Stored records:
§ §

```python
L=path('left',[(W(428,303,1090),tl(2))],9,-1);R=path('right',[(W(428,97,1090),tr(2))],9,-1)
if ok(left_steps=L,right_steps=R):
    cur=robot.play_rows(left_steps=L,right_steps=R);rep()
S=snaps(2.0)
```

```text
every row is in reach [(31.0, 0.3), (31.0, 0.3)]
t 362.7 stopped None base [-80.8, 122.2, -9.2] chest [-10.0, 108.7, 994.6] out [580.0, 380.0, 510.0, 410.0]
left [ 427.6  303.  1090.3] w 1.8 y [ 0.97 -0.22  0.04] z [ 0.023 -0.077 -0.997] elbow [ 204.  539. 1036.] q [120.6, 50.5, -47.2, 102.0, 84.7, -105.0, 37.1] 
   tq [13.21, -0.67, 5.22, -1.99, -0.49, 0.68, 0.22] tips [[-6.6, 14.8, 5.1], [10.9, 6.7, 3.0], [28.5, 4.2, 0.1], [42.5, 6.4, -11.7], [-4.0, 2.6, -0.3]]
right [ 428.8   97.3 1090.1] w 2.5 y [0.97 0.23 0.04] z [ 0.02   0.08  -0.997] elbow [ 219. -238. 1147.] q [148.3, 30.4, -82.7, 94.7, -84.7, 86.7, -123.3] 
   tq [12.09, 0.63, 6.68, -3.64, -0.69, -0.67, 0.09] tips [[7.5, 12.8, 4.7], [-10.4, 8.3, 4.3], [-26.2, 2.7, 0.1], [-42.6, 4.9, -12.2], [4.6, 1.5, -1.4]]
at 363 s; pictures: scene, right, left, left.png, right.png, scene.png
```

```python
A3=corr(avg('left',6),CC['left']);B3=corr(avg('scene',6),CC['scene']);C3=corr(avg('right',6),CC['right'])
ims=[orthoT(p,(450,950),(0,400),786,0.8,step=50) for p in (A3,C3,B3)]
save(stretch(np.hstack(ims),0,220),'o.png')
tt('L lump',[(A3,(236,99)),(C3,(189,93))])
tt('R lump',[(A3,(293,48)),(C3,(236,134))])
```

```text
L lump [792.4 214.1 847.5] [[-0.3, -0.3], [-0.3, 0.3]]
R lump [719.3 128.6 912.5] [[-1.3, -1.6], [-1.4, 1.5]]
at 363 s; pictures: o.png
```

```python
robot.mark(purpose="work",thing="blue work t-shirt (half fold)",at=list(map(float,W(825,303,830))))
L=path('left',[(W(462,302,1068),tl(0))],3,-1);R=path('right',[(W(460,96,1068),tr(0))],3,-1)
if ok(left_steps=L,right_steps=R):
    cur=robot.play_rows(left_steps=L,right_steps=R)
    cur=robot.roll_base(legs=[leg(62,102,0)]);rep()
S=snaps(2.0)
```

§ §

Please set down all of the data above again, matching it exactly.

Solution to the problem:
```python
L=path('left',[(W(428,303,1090),tl(2))],9,-1);R=path('right',[(W(428,97,1090),tr(2))],9,-1)
if ok(left_steps=L,right_steps=R):
    cur=robot.play_rows(left_steps=L,right_steps=R);rep()
S=snaps(2.0)
```

```text
every row is in reach [(31.0, 0.3), (31.0, 0.3)]
t 362.7 stopped None base [-80.8, 122.2, -9.2] chest [-10.0, 108.7, 994.6] out [580.0, 380.0, 510.0, 410.0]
left [ 427.6  303.  1090.3] w 1.8 y [ 0.97 -0.22  0.04] z [ 0.023 -0.077 -0.997] elbow [ 204.  539. 1036.] q [120.6, 50.5, -47.2, 102.0, 84.7, -105.0, 37.1] 
   tq [13.21, -0.67, 5.22, -1.99, -0.49, 0.68, 0.22] tips [[-6.6, 14.8, 5.1], [10.9, 6.7, 3.0], [28.5, 4.2, 0.1], [42.5, 6.4, -11.7], [-4.0, 2.6, -0.3]]
right [ 428.8   97.3 1090.1] w 2.5 y [0.97 0.23 0.04] z [ 0.02   0.08  -0.997] elbow [ 219. -238. 1147.] q [148.3, 30.4, -82.7, 94.7, -84.7, 86.7, -123.3] 
   tq [12.09, 0.63, 6.68, -3.64, -0.69, -0.67, 0.09] tips [[7.5, 12.8, 4.7], [-10.4, 8.3, 4.3], [-26.2, 2.7, 0.1], [-42.6, 4.9, -12.2], [4.6, 1.5, -1.4]]
at 363 s; pictures: scene, right, left, left.png, right.png, scene.png
```

```python
A3=corr(avg('left',6),CC['left']);B3=corr(avg('scene',6),CC['scene']);C3=corr(avg('right',6),CC['right'])
ims=[orthoT(p,(450,950),(0,400),786,0.8,step=50) for p in (A3,C3,B3)]
save(stretch(np.hstack(ims),0,220),'o.png')
tt('L lump',[(A3,(236,99)),(C3,(189,93))])
tt('R lump',[(A3,(293,48)),(C3,(236,134))])
```

```text
L lump [792.4 214.1 847.5] [[-0.3, -0.3], [-0.3, 0.3]]
R lump [719.3 128.6 912.5] [[-1.3, -1.6], [-1.4, 1.5]]
at 363 s; pictures: o.png
```

```python
robot.mark(purpose="work",thing="blue work t-shirt (half fold)",at=list(map(float,W(825,303,830))))
L=path('left',[(W(462,302,1068),tl(0))],3,-1);R=path('right',[(W(460,96,1068),tr(0))],3,-1)
if ok(left_steps=L,right_steps=R):
    cur=robot.play_rows(left_steps=L,right_steps=R)
    cur=robot.roll_base(legs=[leg(62,102,0)]);rep()
S=snaps(2.0)
```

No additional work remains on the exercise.